Melvin’s astonishing discovery forms the core of her groundbreaking book The Army and the Indonesian Genocide: Mechanics of Mass Murder. She chronicles what happened after October 1, 1965, when six high-ranking army generals were yanked from their homes in the early hours of the morning and murdered by left-leaning junior officers who called themselves the 30 September Movement. They claimed they were forestalling a coup by a CIA-backed group of anti-Communist generals. Within hours, the junior officers were outmaneuvered by Major General Suharto, who staged a counter-coup and blamed the Communist Party of Indonesia (PKI) for the murders. By the end of the day, Suharto sent out orders to “completely annihilate” the 30 September Movement “down to the roots,” according to an army document Melvin discovered.
Melvin’s book will forever alter the telling of what happened next. Suharto, relying on an army command structure outside the control of the revolutionary leader and president-for-life Sukarno, issued orders to carry out mass killings. The documents Melvin uses to explain how the army planned and organized the killings shatter the official narrative that has prevailed for more than fifty years and continues to be taught to Indonesian schoolchildren today. This narrative holds that God-fearing, anti-Communist Indonesians, provoked for years by the PKI and outraged by the 30 September Movement’s treacherous murder of the generals, rose up in a frenzy to annihilate the PKI across the archipelago of 17,000 islands. According to the official 1966 Fact Finding Commission, the army could not contain the violence of the masses. Indonesia’s official history describes civilians seeking revenge, and there is no mention of the military’s participation in the killings. In fact, as Melvin’s book and other new scholarship show, Suharto instituted martial law, leaving the flamboyant leftist-turned-autocrat Sukarno stuck in the presidential palace as his supposedly unrivaled power dwindled away.

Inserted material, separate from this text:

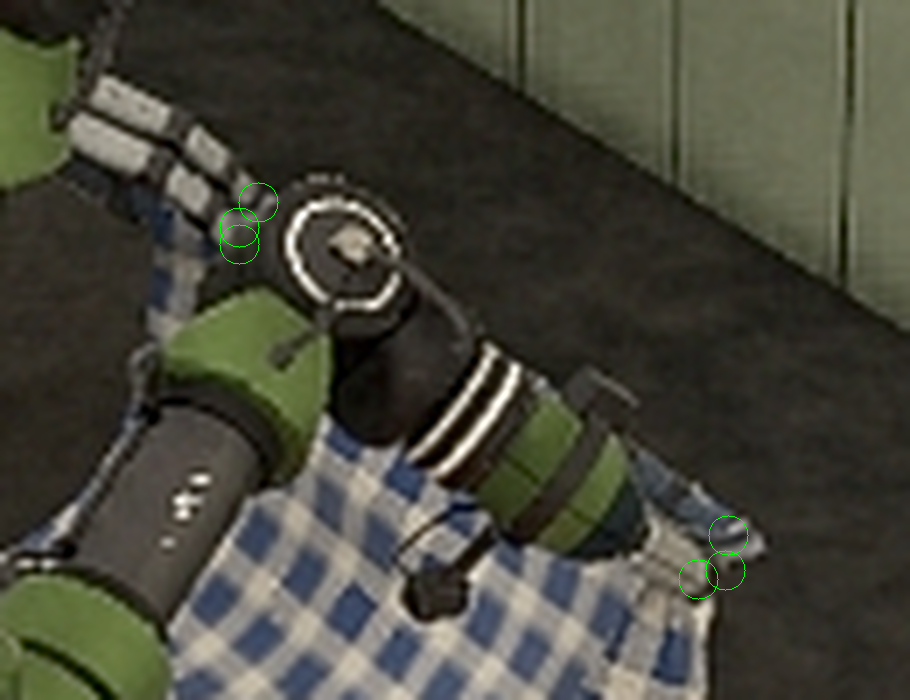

Melvin offers a fascinating day-by-day chronicle, based on the archival army documents and the 1965 annual report of the army commander in the northern province of Aceh, unearthed in a Dutch library. The documents reveal the army’s plan to pin the murder of the generals on the PKI and then wipe it out. The army took control of all newspapers and radio, and propaganda—including the fake and endlessly repeated story of how Communist women danced around the kidnapped generals as they castrated them and gouged out their eyes—played a huge part in whipping up support within Muslim militias, mostly organized by the army, for rounding up, detaining, and then killing suspected Communists.
The army’s own chronology, which Melvin annotates, shows how the provincial military commander would go to a town, denounce the PKI, organize a public demonstration, oversee the creation of militias and death squads, and then oversee the killings. They usually started with public executions of well-known PKI members and then escalated into mass roundups. According to Melvin, “The pogroms and public killings broke down normal social bonds and established violence as the manner in which the military’s campaign was to be pursued.”
In addition to proving the army’s involvement, the documents show that the tactics and scale of the killings evolved both for the army and for local civilians, who were often coerced into killing by the logic of “you are with us or against us.” Over the following weeks and months, annihilating the 30 September Movement morphed into annihilating the PKI. Melvin writes that it remains unclear if the army intended killings on such a vast scale. At some point, either because the army was unable to feed all the detainees or because the pogrom took on a life of its own, the army decided to kill them.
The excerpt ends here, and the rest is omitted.